Liz Tobin-Tyler professor of health services, policy and practice and co-director of the AIM Lab

Kass: One thing I say often, and have been saying since the Dobbs decision came down, is that on the very day it was decided, there was someone who was pregnant, who didn’t want to be, and who was suddenly going to be forced to stay pregnant and have a baby. And every single day that we fail to put better solutions in front of that person, someone else is affected in the same way.

I think about that a lot when I look at the patients who come into my ER and can access care because I work in New York City. It makes me think about what more could be done across the country to expand access, and about what we can realistically put in front of governors, physicians and health system leaders so they can be part of the solution.

If your lab is successful in the next 5, 10 years, what will that look like? What will success look like for both of you?
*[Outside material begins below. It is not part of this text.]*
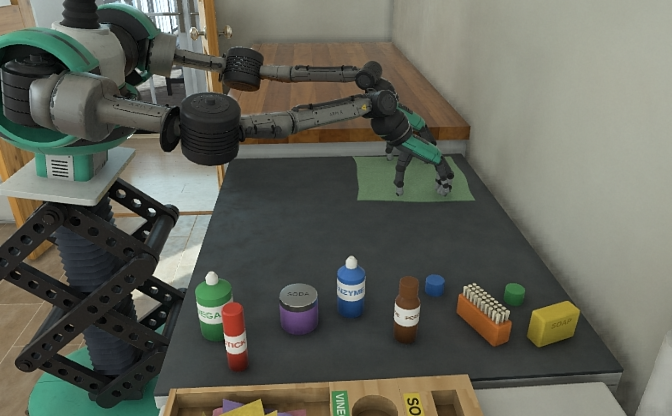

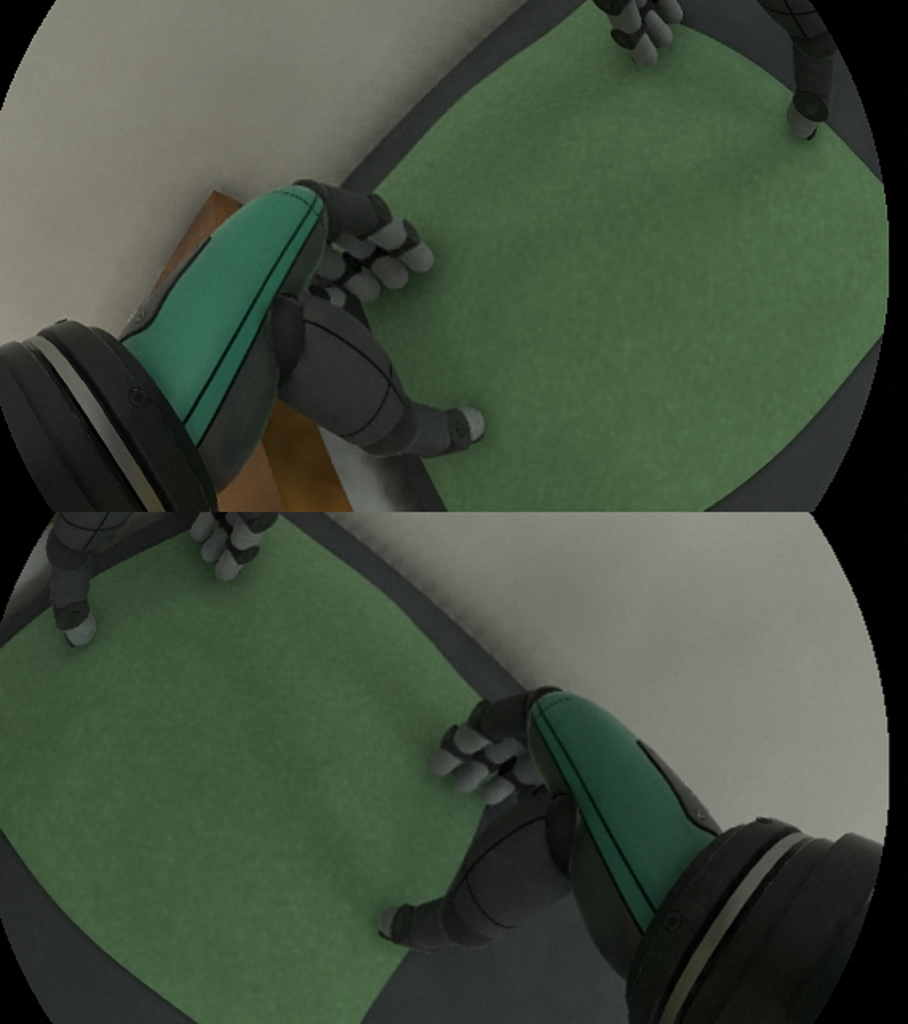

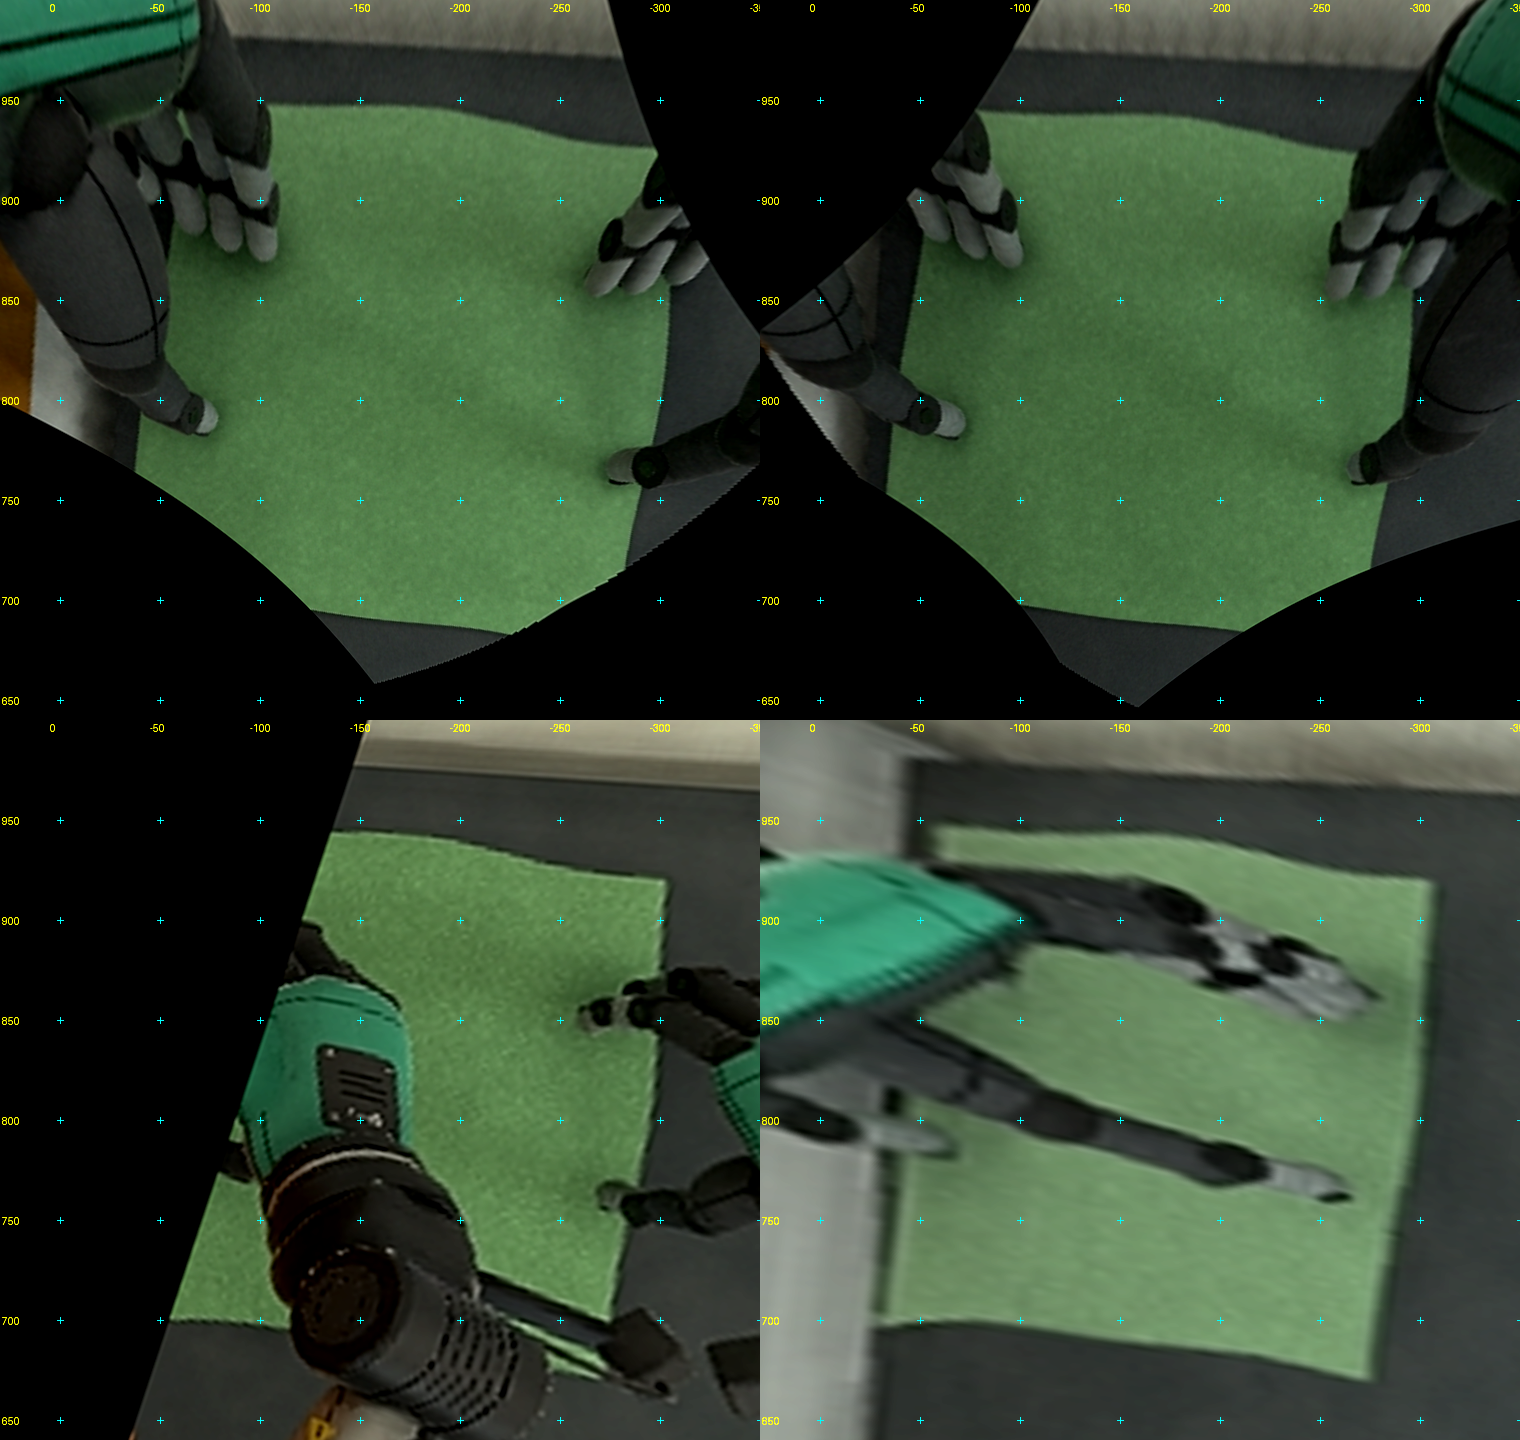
Kass: For me, this lab is meant to be self-perpetuating, a place that’s constantly looking at the problems in front of us and asking, “Okay, what’s the next thing we need to solve?” Our hope is that, in a few years, we’ll be able to say that we’ve made it through this devastating moment for access to care and come out on the other side. Maybe access will be protected at the federal level. Maybe we’ll see new innovations in telehealth or medication access. We don’t know yet.
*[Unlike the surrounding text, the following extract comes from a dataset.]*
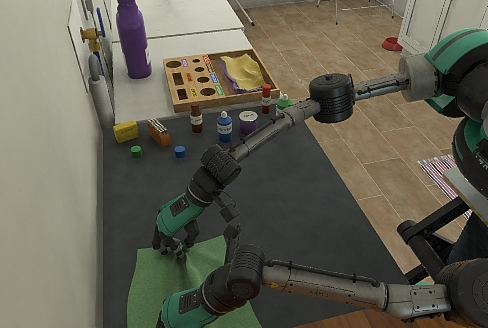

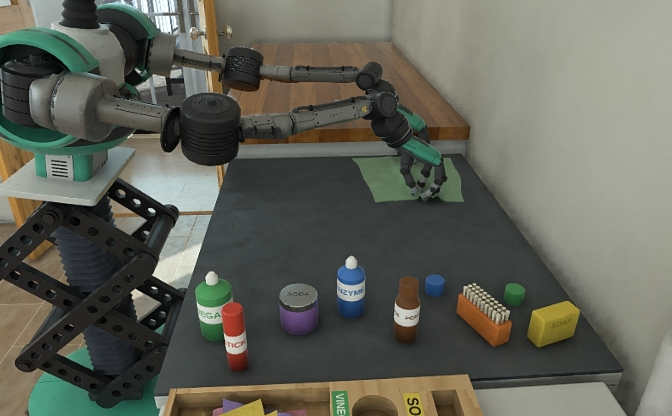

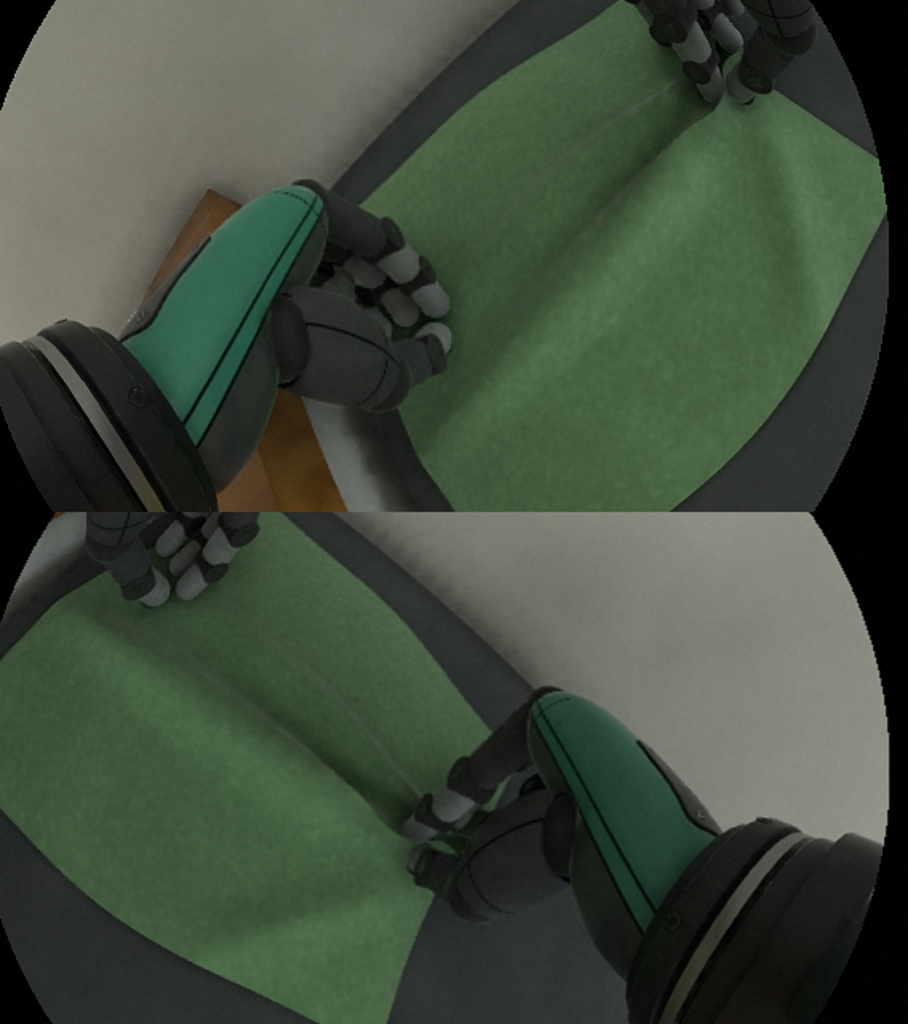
But the idea is that this lab becomes a hub where, once we’ve moved past one crisis, we can look around and say, “What’s next?” For example, we can turn to the maternal health crisis facing Black women in the United States and ask: What can we start doing right now to expand access to midwives, doulas and other autonomous birth models that we know reduce Black maternal mortality? What can we do to increase access to newborn baby kits that we know reduce postpartum depression for Black mothers? There are so many interventions we already know work.

Over the next ten years, if we keep identifying urgent problems and committing ourselves to addressing them, we won’t fall short of things to do. What we will see is sustained energy around solving real problems. And that, to me, is what this lab is about: creating a forum and a home for tackling problems we can solve right now.
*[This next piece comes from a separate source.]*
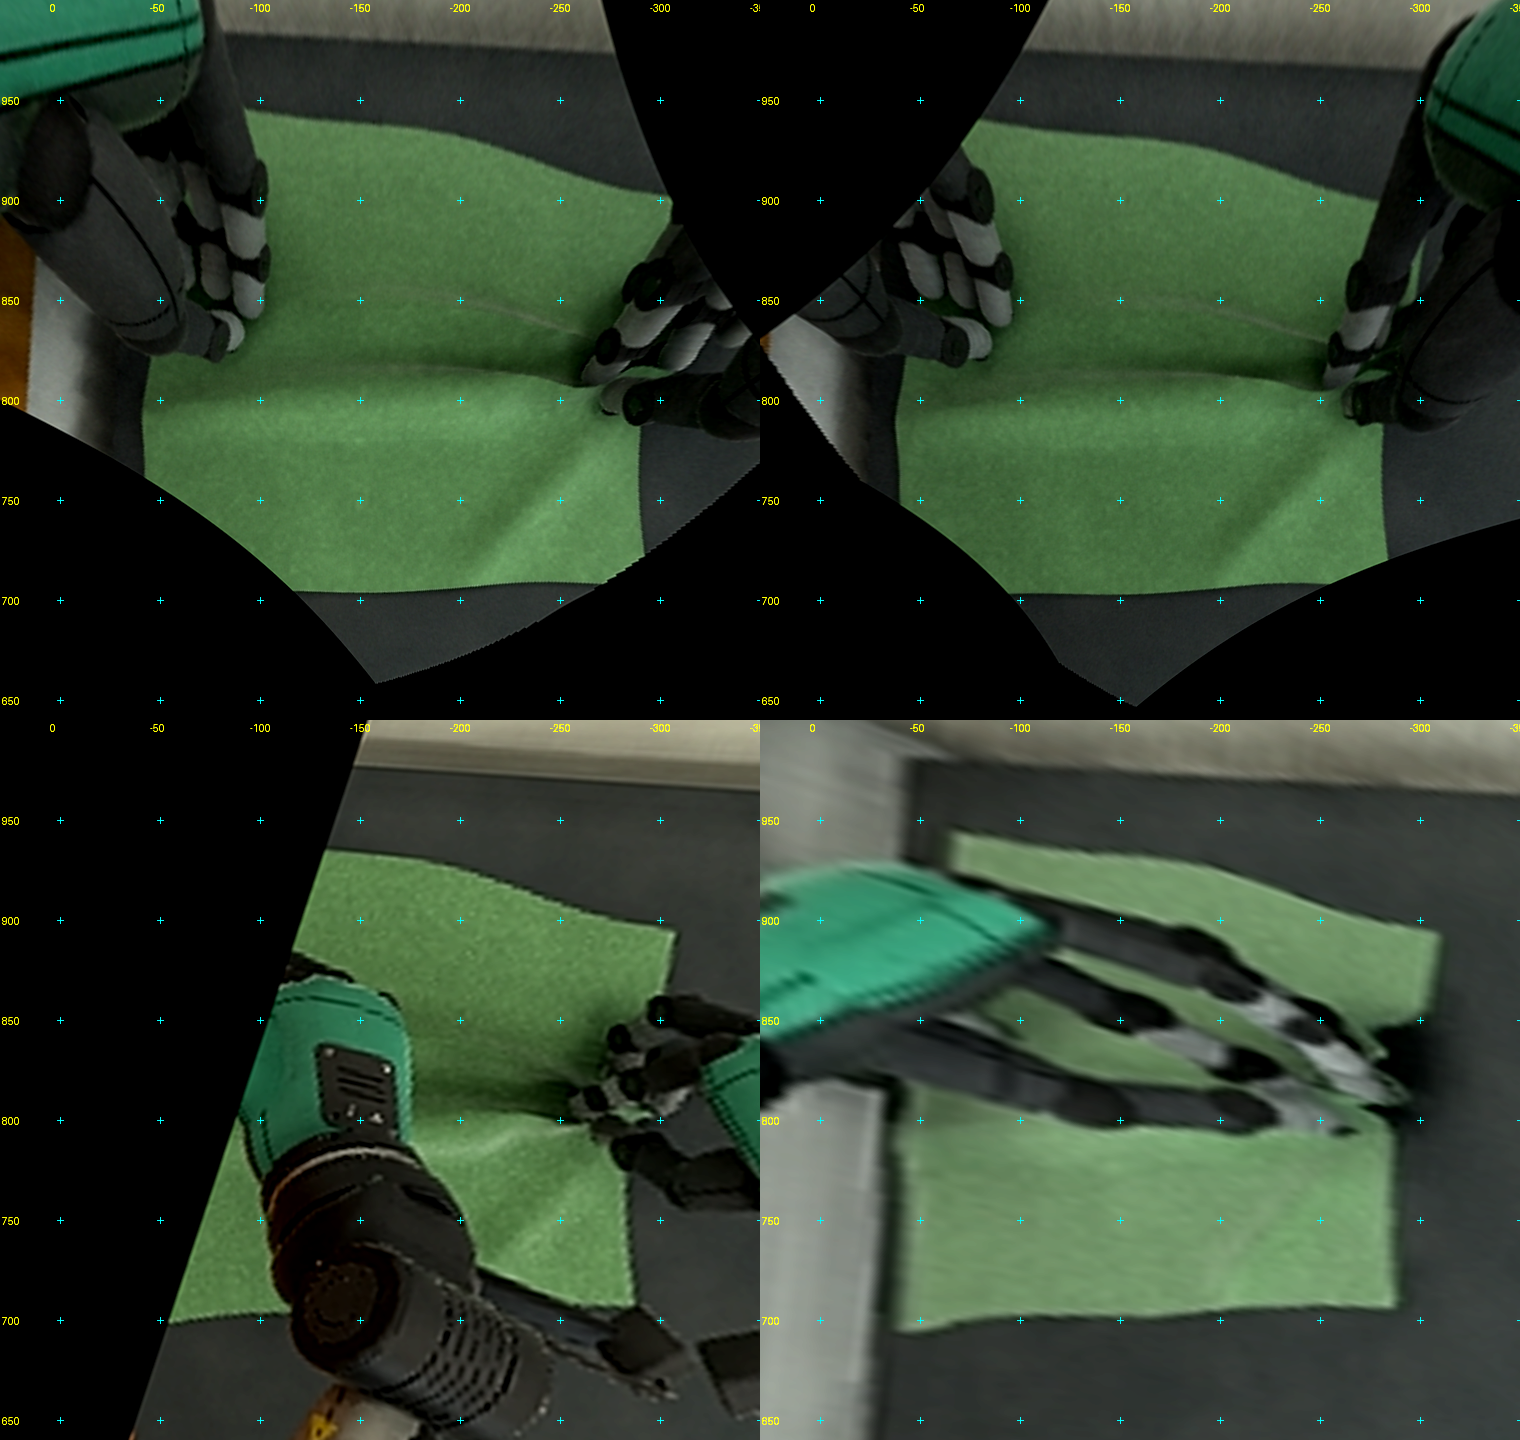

Tobin-Tyler: And, because we’re based in an academic institution, and specifically in a school of public health, one of the things we’re both really excited about is helping to train the next generation of people who will do this work—and helping them think, again, with optimism, about what they can do.

Because it can be overwhelming for many students right now, understandably, with all that's happening. But if we can model what it looks like to take the bull by the horns, to engage these issues in real time, and to show them how to do that, then we’re going to see a whole generation of reproductive and maternal health advocates out in the world doing incredible work in the future.